I meccanismi di azione dei farmaci anti ipertensione sul sistema cardiovascolare dovranno essere oggetto di ulteriori studi clinici. Lo studio offre un ulteriore elemento di concretezza alle linee guida già diffuse dalle società scientifiche europee e americane che danno indicazione agli specialisti cardiologi di tutto il mondo perché i loro pazienti non sospendano la terapia con questi farmaci.

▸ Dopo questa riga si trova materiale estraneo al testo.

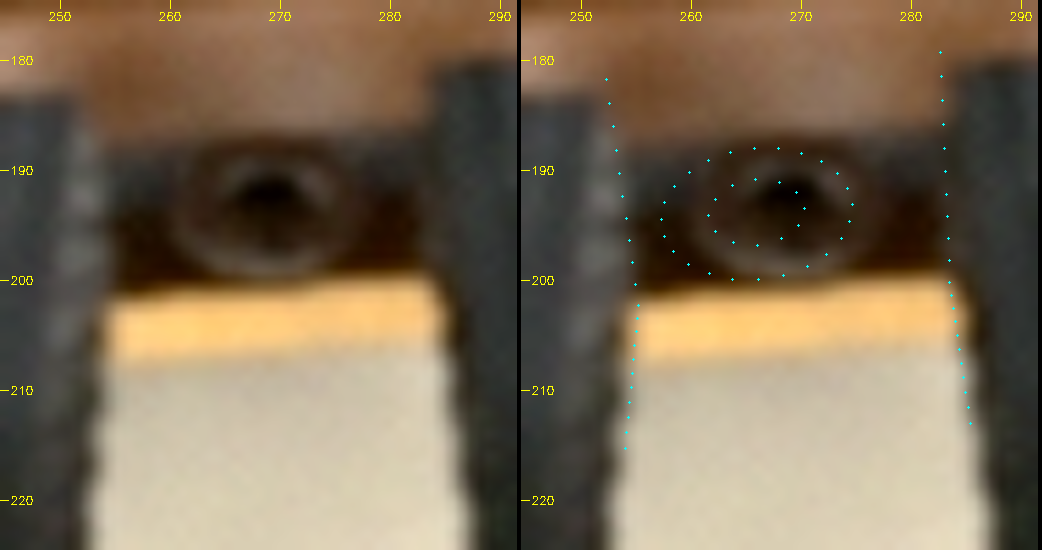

«Non è opportuno che pazienti con problematiche cardiovascolari o ipertensione sospendano il trattamento farmacologico per timore del virus – conclude Michele Senni, professore di Malattie dell’apparato cardiovascolare all’Università di Milano-Bicocca e direttore del Dipartimento Cardiovascolare del Papa Giovanni XXIII e autore senior dello studio -. Una soppressione della terapia per l’ipertensione per motivi non fondati può comportare un danno. Questo vale per gli ACE-inibitori e per i sartanici in caso di ipertensione. Nei pazienti con scompenso cardiaco le linee guida internazionali raccomandano di non sospendere, né tantomeno interrompere l’assunzione di ARNI».

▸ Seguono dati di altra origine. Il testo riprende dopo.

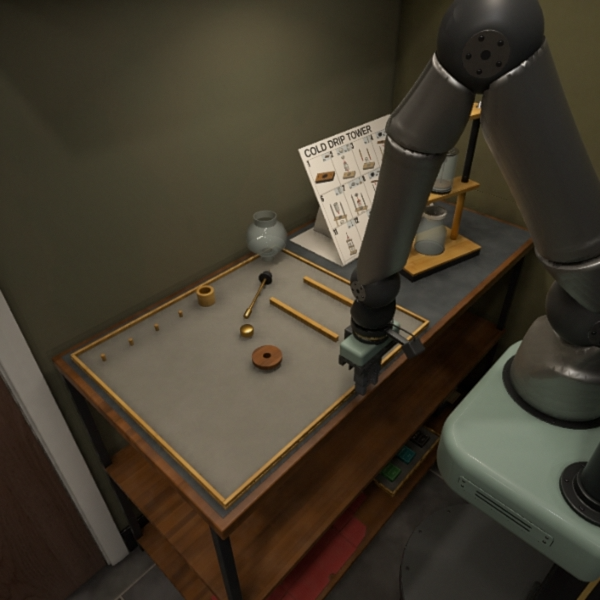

«Il contributo dei nostri professionisti al dibattito scientifico internazionale sul Covid fa parte del nostro impegno più generale nella lotta al virus – conclude il direttore sanitario Fabio Pezzoli -, che portiamo avanti collaborando alle azioni di prevenzione con le vaccinazioni, alla diagnosi, con l’effettuazione e il sequenziamento dei tamponi e soprattutto a livello clinico, con la cura dei pazienti che hanno sviluppato la malattia in forma grave».